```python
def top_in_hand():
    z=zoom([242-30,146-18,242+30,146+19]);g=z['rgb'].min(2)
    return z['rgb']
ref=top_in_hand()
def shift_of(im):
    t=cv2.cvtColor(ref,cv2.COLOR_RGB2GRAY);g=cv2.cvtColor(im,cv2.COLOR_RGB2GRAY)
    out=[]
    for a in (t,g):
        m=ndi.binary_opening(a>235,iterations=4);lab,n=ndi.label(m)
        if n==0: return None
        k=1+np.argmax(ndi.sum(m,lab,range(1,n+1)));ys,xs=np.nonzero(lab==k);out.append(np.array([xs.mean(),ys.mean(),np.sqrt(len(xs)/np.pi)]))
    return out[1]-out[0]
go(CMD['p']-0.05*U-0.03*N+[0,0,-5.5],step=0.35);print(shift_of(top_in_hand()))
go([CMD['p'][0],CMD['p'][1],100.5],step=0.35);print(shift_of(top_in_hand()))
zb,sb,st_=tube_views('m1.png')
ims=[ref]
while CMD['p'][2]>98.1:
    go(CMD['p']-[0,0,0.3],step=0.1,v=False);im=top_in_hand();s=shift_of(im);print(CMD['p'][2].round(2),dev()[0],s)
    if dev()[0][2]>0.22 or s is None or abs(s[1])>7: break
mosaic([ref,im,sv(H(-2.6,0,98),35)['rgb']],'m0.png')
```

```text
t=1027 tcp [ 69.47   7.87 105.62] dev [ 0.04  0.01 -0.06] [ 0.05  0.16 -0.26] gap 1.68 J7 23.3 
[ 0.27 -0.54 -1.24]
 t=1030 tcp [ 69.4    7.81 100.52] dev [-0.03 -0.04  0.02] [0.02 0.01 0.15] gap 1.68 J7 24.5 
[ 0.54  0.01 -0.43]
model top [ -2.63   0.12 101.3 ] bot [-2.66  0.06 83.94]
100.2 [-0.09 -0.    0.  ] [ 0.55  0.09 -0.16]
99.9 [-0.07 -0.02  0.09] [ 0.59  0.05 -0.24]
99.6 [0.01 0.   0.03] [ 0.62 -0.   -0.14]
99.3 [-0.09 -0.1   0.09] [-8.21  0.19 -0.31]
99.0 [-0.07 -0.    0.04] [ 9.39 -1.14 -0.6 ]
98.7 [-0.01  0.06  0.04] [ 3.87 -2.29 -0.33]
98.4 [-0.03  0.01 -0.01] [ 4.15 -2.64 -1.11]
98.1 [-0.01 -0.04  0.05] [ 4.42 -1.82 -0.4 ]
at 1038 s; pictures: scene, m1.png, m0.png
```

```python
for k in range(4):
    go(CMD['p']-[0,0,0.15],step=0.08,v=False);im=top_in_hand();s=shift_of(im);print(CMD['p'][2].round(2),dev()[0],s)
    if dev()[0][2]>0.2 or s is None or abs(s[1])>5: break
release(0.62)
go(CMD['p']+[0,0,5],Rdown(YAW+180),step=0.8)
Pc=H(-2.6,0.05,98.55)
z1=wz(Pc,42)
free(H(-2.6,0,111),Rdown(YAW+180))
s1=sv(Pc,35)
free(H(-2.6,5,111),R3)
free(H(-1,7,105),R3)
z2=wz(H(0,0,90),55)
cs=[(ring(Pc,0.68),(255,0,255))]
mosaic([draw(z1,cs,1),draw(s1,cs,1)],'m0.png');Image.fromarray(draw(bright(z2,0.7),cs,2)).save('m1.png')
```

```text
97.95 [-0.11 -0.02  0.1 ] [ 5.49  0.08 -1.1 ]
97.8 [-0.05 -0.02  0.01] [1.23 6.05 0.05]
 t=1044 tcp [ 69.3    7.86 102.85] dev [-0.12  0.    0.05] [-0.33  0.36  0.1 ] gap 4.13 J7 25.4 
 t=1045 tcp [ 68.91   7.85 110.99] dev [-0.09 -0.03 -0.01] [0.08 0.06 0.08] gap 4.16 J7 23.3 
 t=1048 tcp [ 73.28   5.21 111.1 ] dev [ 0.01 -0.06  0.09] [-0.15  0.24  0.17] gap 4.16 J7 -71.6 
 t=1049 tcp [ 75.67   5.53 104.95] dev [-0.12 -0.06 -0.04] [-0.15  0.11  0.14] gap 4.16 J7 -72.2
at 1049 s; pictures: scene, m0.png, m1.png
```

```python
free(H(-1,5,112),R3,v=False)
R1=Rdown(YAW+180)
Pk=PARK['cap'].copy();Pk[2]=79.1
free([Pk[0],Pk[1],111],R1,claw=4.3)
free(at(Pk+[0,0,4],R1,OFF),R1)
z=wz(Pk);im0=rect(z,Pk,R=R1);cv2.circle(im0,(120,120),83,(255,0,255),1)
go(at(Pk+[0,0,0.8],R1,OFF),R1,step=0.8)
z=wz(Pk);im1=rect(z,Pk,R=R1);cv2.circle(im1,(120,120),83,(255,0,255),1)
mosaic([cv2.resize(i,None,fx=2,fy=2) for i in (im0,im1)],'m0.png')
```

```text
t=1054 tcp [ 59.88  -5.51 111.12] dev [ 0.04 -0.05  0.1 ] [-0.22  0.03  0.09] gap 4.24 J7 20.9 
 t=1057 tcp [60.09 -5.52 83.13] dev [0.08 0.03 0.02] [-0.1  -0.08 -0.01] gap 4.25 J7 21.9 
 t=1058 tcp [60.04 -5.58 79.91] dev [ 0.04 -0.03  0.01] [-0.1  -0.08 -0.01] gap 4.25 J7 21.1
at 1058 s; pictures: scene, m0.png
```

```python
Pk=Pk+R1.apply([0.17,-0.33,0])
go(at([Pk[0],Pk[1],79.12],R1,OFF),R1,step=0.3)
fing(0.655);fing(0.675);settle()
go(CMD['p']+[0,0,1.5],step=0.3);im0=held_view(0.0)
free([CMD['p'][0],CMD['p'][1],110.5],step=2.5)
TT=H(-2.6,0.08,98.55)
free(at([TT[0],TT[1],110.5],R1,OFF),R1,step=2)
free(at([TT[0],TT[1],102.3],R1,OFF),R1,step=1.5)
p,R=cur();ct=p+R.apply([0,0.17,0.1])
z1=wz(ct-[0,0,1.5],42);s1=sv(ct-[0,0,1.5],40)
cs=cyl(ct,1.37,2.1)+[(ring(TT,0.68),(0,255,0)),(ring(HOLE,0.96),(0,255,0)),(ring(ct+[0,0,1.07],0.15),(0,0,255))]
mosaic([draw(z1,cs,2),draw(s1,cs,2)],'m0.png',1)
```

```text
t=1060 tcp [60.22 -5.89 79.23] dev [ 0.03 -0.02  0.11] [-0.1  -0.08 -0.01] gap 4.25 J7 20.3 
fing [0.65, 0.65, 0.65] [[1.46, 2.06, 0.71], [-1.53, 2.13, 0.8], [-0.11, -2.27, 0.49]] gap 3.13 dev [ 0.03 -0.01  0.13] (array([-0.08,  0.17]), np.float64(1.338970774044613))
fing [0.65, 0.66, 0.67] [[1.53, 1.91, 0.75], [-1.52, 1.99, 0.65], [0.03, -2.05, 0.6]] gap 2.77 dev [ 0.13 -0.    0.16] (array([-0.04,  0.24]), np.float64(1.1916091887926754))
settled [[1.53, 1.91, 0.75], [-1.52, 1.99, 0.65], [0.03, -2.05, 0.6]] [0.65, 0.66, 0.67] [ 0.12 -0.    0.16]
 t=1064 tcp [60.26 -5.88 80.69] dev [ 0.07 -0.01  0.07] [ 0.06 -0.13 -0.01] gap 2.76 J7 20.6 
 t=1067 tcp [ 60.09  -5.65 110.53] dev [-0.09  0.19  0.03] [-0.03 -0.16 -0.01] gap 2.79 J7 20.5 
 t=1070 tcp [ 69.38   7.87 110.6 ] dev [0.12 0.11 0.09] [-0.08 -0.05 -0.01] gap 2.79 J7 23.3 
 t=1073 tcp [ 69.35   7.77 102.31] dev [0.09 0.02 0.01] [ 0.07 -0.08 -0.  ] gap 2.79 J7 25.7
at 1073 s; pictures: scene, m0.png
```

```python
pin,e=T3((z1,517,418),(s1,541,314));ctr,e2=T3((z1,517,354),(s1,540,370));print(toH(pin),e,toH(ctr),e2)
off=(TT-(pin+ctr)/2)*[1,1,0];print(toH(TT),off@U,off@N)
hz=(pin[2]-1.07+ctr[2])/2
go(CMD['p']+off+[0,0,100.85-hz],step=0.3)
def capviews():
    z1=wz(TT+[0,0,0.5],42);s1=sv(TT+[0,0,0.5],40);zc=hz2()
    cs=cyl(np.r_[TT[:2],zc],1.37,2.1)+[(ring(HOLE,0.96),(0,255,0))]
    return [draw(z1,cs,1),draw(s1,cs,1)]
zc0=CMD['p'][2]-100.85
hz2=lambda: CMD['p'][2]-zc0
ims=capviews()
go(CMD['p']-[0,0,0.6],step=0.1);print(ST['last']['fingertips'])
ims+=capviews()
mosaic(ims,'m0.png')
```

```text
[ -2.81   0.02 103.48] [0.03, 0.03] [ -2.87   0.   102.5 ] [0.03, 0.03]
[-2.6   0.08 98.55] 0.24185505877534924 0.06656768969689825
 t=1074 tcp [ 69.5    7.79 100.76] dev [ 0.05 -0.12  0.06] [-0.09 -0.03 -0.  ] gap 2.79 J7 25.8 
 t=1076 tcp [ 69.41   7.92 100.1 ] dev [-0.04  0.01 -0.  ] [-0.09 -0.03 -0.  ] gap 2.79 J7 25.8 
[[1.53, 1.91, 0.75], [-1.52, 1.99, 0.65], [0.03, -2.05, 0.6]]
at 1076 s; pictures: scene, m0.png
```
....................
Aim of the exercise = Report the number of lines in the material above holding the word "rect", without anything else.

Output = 2